対象となる建築物は特別高圧または高圧で電力供給され、特別高圧受変電設備又は高圧受変電設備の設置が必要となるものを想定。ただし、そうした設備が必要でない建物であっても安全を考えるのであれば参考になるはずだ。新築はもちろん、既存建物の改修等も対象としている。

具体的な内容としては、
・目標水準を設定
・具体的な浸水対策に取組み、
・電気設備の早期復旧のための対策をたてる
という3段階。

浸水の危険性を知るために見ておきたい資料一覧
浸水の危険性を知るために見ておきたい資料一覧

最初の目標水準の設定では、現地で想定される浸水深や浸水継続時間等を踏まえて設定浸水規模を設定する。この時に参考になるのは国、地方公共団体が指定・公表している浸水想定区域、市町村のハザードマップ、地形図等の地形情報、過去最大雨量や浸水実績など。そこから発生するかもしれない被害を想定し、対策を考えるということになる。

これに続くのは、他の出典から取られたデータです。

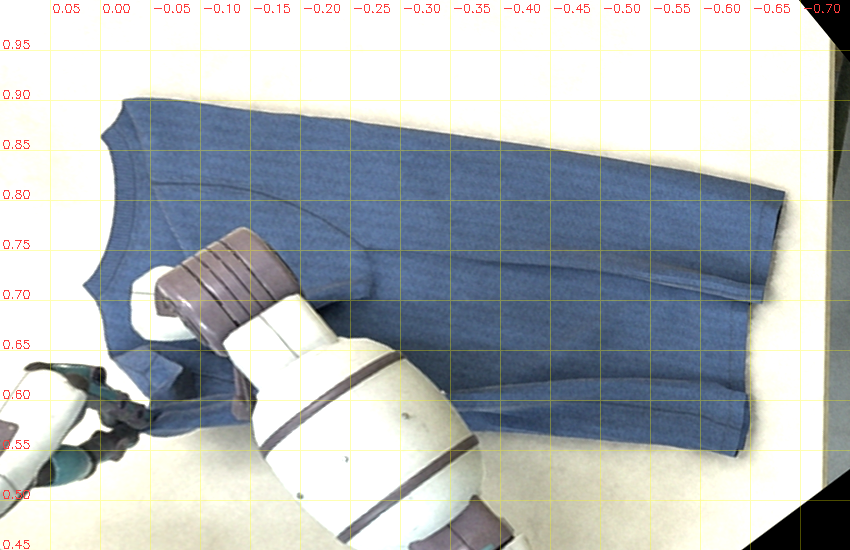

続いての取組みは具体的な浸水対策。電気設備等を浸水リスクの低い場所に設置する、対象建物内への浸水を防止するために建物外周に水防ラインを設定し、それぞれの箇所に必要な対策を講じる。ここでの対策としてはマウンドアップ(かさ上げ)、止水板や防水扉、土嚢の設置、換気口等の開口部を高い位置に設置する、下水道からの逆流防止措置など多岐に渡っており、物件ごとに異なると考えられる。

最後はそれでも被害が起きてしまった場合の電気設備の早期復旧のための対策。これについては関係者の連絡体制や設備関係図面の整備、清掃・点検・復旧方法の検討などをあらかじめ行っておくことなどが主となる。

ガイドラインは大半が具体的な取組みの紹介、参考資料に充てられており、何をすべきかはよく分かるが、率直なところ、それなりに費用がかかることも確か。すでに所有しているものに関しては今後、改修の機会にできるところから対処していくほうが良いだろうが、理想はここまでの対処が必要な物件を避けること。この後、ハザードマップの提示は取引の際に行われるようになっていくはずでもあり、できるだけ危険の少ない場所を選びたいところ。

また、ハザードマップ、浸水想定区域などを参考にするとされているが、それ以外にも浸水の危険はある。

たとえば、土地自体は低地でないとしても1階を低く掘って作られている建物、半地下や地下がある建物、中庭に池やせせらぎが作られている建物、築年数が古く排水口の容量が少ない建物などでは想定していなかったところに水が溜まる、浸水する危険がある。坂の途中など水が流れる場所にある場合には流れと建物の向きなどにも注意が必要だ。また、建物本体だけでなく、駐車場その他の位置も確認しておこう。

いずれにしても建物を見る時には建物と周囲、敷地と建物の高低を常に意識、水は低きに流れることを意識したいところである。